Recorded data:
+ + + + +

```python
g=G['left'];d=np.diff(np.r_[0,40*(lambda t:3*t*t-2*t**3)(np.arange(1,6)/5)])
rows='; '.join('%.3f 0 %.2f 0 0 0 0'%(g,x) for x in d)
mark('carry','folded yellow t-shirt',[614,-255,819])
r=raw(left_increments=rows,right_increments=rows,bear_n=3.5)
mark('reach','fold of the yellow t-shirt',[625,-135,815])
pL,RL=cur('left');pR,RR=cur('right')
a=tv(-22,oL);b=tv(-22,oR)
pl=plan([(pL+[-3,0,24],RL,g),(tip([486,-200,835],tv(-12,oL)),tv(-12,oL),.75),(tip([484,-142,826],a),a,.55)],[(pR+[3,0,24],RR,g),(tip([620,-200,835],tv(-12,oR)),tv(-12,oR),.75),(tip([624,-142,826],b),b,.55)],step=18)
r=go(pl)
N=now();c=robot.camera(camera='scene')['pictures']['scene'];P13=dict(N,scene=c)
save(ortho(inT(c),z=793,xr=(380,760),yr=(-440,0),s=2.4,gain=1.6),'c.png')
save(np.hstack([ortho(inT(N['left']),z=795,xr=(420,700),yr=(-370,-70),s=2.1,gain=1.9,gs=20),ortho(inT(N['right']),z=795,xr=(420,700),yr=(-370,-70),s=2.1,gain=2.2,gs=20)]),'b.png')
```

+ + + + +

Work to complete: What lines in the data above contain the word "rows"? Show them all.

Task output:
rows='; '.join('%.3f 0 %.2f 0 0 0 0'%(g,x) for x in d)
r=raw(left_increments=rows,right_increments=rows,bear_n=3.5)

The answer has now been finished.